Cuba
Le soleil se lève lentement à l’horizon et le golfe du Mexique s’embrase, il n’y a point de jour sans aube. Le Malecón habanero, solitaire pour quelques heures, compte les nombreuses bouteilles de rhum vides venues se briser sur les rochers formant la côte. Le silence règne. Défilent ensuite ces mythiques voitures du siècle dernier, couleurs saturées, le long de ces vieilles habitations soit détruites, soit abandonnées. Ruelles après ruelles, me voilà seul en plein centre d’une ville dont le charme m’a littéralement envahi, dont l’histoire résonne dans ses nombreux quartiers. La Havane doit absolument être visitée.

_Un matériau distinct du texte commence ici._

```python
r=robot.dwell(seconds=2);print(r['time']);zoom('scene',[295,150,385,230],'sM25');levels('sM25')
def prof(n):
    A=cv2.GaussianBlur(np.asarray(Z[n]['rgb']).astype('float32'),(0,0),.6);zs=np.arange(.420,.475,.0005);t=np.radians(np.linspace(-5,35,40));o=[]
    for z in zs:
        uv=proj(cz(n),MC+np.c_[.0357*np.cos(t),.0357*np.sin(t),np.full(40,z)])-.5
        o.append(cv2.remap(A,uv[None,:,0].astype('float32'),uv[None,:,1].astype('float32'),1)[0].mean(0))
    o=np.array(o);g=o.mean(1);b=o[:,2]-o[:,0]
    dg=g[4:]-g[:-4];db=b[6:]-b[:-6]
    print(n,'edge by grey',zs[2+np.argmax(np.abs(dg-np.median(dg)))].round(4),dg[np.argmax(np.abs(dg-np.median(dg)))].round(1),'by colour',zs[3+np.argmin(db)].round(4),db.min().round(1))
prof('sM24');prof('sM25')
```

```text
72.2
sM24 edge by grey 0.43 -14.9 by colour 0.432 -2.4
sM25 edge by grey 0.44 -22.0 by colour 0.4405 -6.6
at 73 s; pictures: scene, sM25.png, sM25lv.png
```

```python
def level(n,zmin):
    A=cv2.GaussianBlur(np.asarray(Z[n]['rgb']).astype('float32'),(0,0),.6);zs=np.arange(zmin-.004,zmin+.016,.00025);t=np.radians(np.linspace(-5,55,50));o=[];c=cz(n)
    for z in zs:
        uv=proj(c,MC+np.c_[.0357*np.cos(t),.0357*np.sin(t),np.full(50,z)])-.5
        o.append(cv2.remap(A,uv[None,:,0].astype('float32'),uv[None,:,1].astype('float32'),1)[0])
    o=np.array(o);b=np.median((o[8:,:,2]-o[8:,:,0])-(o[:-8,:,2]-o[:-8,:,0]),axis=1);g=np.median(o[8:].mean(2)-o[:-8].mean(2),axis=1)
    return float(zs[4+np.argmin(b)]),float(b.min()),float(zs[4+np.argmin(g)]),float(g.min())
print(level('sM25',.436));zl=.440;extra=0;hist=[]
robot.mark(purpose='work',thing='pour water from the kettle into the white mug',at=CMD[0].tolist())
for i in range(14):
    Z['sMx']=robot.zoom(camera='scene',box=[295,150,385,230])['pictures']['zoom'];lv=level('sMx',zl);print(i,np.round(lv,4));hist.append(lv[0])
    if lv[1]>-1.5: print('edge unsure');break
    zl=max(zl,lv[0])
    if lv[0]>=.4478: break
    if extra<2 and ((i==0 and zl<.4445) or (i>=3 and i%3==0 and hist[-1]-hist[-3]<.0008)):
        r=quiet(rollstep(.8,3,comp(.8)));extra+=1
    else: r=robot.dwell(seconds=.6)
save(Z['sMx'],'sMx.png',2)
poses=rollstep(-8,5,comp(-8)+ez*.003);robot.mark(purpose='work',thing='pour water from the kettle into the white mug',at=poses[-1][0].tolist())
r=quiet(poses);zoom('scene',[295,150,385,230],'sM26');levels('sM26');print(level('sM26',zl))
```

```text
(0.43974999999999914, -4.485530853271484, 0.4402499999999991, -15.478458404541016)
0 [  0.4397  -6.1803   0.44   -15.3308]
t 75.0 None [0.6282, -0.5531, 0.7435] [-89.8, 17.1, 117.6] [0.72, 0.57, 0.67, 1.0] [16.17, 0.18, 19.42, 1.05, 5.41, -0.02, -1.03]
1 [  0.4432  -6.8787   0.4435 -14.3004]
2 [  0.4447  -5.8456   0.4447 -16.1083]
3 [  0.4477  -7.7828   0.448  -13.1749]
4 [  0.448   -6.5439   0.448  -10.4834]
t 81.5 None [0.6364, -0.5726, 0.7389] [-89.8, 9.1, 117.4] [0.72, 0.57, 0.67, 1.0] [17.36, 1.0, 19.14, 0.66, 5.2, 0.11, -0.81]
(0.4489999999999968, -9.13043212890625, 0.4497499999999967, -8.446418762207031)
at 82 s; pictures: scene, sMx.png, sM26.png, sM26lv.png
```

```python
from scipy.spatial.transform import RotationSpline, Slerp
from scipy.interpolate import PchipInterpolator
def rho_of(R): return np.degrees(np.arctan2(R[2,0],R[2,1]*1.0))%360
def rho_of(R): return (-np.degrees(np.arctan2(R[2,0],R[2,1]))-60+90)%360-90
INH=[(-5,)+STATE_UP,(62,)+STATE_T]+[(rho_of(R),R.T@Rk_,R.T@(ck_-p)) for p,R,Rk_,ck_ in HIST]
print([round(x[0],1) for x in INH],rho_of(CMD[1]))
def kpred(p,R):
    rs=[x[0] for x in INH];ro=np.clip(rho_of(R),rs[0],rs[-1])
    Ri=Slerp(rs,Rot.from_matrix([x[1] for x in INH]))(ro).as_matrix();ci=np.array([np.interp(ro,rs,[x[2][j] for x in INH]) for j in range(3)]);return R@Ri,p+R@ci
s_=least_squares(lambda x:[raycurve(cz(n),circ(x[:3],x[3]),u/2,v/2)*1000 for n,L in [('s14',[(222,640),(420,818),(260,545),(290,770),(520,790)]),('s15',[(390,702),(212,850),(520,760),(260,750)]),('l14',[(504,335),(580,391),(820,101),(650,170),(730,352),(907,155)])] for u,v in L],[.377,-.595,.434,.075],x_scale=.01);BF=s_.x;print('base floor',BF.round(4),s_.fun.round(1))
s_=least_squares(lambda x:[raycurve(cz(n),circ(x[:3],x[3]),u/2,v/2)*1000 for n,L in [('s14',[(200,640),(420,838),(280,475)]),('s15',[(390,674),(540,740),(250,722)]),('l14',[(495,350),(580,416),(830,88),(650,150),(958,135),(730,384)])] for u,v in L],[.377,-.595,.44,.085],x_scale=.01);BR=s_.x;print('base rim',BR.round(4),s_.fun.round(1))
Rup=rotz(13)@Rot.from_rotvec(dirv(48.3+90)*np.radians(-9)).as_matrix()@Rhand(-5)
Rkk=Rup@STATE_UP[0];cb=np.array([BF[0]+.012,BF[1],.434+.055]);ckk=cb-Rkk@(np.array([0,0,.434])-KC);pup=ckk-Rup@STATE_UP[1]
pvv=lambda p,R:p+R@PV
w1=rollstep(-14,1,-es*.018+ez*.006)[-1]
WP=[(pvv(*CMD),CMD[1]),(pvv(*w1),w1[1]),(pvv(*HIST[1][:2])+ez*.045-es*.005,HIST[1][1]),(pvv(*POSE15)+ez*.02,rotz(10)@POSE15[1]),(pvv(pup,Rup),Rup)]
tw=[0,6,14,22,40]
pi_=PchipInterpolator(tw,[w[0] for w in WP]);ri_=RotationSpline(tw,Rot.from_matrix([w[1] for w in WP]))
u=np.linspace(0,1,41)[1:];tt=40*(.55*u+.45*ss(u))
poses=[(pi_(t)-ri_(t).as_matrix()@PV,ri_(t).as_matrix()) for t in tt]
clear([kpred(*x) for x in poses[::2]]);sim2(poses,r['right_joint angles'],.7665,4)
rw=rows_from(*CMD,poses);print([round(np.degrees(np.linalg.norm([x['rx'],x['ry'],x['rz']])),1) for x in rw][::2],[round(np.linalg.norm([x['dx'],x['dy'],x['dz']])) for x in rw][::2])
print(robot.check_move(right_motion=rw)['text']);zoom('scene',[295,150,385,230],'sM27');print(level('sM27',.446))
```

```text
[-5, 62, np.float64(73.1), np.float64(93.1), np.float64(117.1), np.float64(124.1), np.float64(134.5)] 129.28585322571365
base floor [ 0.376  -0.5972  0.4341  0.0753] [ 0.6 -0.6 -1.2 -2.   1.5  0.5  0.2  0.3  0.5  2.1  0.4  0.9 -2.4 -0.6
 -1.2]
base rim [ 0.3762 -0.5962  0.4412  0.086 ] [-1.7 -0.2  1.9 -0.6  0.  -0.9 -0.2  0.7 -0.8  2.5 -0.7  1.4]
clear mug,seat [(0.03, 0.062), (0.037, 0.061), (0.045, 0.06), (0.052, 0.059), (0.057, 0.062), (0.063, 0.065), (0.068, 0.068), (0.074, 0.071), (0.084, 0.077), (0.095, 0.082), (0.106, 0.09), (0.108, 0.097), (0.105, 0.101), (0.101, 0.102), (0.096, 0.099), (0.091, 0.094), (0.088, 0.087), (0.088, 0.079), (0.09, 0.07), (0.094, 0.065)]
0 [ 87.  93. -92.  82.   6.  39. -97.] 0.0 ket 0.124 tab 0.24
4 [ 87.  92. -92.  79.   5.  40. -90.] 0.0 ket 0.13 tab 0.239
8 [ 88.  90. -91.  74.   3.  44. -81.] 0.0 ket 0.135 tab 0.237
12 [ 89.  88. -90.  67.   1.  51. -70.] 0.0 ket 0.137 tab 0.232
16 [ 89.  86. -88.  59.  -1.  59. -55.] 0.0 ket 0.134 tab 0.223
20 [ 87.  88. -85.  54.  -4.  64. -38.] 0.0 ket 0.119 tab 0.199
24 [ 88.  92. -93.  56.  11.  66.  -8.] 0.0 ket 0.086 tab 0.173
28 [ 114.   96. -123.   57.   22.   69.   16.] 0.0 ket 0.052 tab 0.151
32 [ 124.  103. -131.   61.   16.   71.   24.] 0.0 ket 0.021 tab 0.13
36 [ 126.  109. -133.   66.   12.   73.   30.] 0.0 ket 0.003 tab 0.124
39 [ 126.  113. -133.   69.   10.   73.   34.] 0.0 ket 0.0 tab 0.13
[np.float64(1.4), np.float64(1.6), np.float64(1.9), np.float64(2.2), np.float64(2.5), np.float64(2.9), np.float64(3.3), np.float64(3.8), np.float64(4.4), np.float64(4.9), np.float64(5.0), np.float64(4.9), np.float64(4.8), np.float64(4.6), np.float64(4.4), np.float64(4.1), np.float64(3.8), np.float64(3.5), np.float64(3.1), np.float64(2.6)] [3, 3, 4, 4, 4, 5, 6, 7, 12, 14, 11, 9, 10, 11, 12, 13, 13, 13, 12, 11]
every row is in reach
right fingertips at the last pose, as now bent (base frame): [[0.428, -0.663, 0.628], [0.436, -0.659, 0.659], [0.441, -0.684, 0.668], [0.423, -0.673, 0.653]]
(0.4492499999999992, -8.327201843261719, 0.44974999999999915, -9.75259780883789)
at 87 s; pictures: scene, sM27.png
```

Les heures passent et les kilomètres s’empilent, d’El Capitolio à la majestueuse Catedral, avant d’arpenter le Nuevo Vedado et ses habitations colorées. Un graffiti représentant le Che par ci, un autre représentant Cienfuegos par-là, et cet immense drapeau étoilé qui flotte Plaza de la Revolución. Roulent encore plus nombreuses ces voitures que je n’avais plus revu depuis une bonne vingtaine d’années, comme sorties de publicités françaises Peugeot vintage des années quatre-vingt-dix. Roulent aussi ces autobus à impériale remplis de touristes qui n’hésiteront pas à se flinguer le budget en puros et double mojitos à la première fabrica venue. Tellement de choses à voir, tellement de choses à raconter…
Puis vint le moment de bouger. Juste avant de prendre un bus réservé au guichet la veille pour la région agricole de Viñales, je donne une vingtaine de pesos convertibles à une personne travaillant au Cementerio de Cristóbal Colón, et me l’ayant fait gentiment visiter. Je n’avais rien d’autre, même pas un Cohiba bien parfumé planqué au fin fond de mon sac, tout fumé comme un routier. Les larmes aux yeux, il me prend dans ses bras et me fait rapidement réaliser que je venais tout juste de lui donner pas loin d’un mois de salaire complet. Et à cet instant, beaucoup de choses ont changé.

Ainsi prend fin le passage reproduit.